京都防衛フォーラム:榛名研究室/鞍馬事務室(OCNブログ:2005.07.29~/gooブログ:2014.11.24~)

ウクライナ情勢-タランタル級コルベットイワノヴェッツ,ウクライナ海軍無人艇攻撃受け撃沈

2024-02-05 07:00:59 | 防衛・安全保障
■防衛情報-ウクライナ戦争
 第二のエイラートショックというべきでしょうか、無人艇について評価を改めるべきかもしれない重要な一例がウクライナ海軍により海軍史に刻まれた模様です。

 ロシア海軍のタランタル級コルベットイワノヴェッツがウクライナ海軍無人艇の攻撃を受け撃沈されました。ウクライナ国防省ブダノフ情報総局長の発表によればイワノヴェッツはマグラV5無人艇6隻の攻撃を受けているという。撃沈されたのは黒海北部のアゾフ海で、航行中に多方向から無人艇攻撃を受け、搭載弾薬に誘爆し撃沈されたもよう。

 タランタル級は満載排水量500tの大型ミサイル艇、艦砲と個艦防空ミサイルや対潜擲弾発射装置といった基本的な装備に加えてきわめて強力なモスキート対艦ミサイルを搭載し、哨戒任務に加え大型水上戦闘艦への水上打撃任務にも対応するもの。最大速力は41ノットと高速ですが、今回航行中に攻撃を受け、無人艇の攻撃を振り切る事は出来なかった。

 ウクライナ海軍は元々大型水上戦闘艦を殆ど保有せず、数少ない艦艇は開戦以前にクリミア半島周辺のアゾフ海などで拿捕されるなど壊滅状態にありました、他方、アゾフ海のウクライナ艦艇を国会に航行させない為にロシア側が開戦以前にクリミア半島とロシア本土を結ぶクリミア大橋の橋桁を敢えて低くしたことが、現在ロシア海軍を苦しめています。

 クリミア大橋の橋脚が低い為にロシア艦艇が自らアゾフ海と黒海を自由に航行できないばかりか、クリミア大橋を狙うウクライナ海軍無人艇にとり低い橋脚は限られた爆発物でも効果を上げる事に繋がっています。
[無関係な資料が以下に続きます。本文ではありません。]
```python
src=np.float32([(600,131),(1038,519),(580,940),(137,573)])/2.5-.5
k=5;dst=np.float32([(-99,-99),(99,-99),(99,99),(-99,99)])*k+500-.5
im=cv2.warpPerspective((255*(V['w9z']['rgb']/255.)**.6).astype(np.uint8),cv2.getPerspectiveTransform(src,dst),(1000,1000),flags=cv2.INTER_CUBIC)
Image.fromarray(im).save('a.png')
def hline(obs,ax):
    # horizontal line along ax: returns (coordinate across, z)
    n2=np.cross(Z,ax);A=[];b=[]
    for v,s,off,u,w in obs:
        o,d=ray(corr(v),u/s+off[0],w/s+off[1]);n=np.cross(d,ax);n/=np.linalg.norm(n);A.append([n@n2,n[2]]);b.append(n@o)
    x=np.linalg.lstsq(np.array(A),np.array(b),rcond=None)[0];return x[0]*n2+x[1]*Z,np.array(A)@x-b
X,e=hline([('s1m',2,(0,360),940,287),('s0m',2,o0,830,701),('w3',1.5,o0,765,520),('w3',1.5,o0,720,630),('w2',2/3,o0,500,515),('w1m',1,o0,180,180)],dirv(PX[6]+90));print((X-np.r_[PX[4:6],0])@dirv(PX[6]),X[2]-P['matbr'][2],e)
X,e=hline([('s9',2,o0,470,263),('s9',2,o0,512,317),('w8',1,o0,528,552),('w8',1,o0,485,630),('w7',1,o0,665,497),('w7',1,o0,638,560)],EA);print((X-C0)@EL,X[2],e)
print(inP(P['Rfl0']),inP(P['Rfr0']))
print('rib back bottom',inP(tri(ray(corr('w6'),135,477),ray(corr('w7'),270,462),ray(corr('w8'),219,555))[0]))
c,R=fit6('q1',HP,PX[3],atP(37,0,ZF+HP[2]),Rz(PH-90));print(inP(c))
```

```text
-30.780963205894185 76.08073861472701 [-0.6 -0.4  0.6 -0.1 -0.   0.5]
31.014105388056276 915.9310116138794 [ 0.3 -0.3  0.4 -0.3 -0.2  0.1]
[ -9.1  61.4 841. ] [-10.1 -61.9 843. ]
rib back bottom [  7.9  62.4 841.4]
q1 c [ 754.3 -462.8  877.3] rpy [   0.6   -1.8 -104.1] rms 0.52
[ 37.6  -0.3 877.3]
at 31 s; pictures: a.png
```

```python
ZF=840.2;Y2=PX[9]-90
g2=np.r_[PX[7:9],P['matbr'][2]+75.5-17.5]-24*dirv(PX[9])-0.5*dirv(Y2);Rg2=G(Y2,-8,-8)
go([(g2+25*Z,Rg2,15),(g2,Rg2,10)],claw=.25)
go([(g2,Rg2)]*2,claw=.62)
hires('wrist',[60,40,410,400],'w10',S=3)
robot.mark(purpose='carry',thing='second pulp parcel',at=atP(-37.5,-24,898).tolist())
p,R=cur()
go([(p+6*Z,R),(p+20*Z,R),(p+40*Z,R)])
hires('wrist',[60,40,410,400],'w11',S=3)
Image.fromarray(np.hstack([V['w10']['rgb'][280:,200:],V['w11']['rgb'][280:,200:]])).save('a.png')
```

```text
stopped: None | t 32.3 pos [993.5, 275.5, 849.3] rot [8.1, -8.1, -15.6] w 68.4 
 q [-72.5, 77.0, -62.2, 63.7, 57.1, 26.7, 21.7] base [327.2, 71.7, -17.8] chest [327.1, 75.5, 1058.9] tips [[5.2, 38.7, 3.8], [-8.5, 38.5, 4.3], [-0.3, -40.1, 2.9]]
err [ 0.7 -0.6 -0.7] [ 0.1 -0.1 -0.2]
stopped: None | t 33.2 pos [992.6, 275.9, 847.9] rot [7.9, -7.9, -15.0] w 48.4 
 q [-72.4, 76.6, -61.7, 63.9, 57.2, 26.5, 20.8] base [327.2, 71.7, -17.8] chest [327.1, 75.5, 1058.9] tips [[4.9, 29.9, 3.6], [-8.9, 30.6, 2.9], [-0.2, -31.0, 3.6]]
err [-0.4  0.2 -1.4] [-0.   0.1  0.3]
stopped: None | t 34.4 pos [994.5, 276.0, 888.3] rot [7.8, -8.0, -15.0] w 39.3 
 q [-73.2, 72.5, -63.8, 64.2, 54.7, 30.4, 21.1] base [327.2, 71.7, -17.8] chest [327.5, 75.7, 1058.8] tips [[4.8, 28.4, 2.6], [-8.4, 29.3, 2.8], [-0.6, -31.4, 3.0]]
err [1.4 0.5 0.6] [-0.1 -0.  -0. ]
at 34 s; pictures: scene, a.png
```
今回イワノヴェッツが撃沈された背景にも、アゾフ海では浅瀬などの問題から身動きが取れず、無人艇に捕捉された可能性があるでしょう。

 ウクライナ海軍無人艇マグラV5による戦果、ウクライナ海軍は既に無人艇マグラシリーズを第五世代まで開発していますが、これまで戦果の多くは停泊中の艦艇か、航行中の目標は低速の揚陸艦や情報収集艦などに限られてきました。タランタル級は小型で高速の目標、また30mm機関砲や76mm艦砲などを備え防御力にも秀でているとされました。

 タランタル級の撃沈はマグラシリーズの能力向上を示すとともに、今後ロシア海軍は黒海において、哨戒ヘリコプター等の無人艇を早期に探知する手段なしには小型高速艦艇であっても無人艇からは逃れられない事を示唆しています。これは徘徊式魚雷というべき新しい装備体系が生まれつつあることを示し、今後各国海軍の装備体系にも影響を与えます。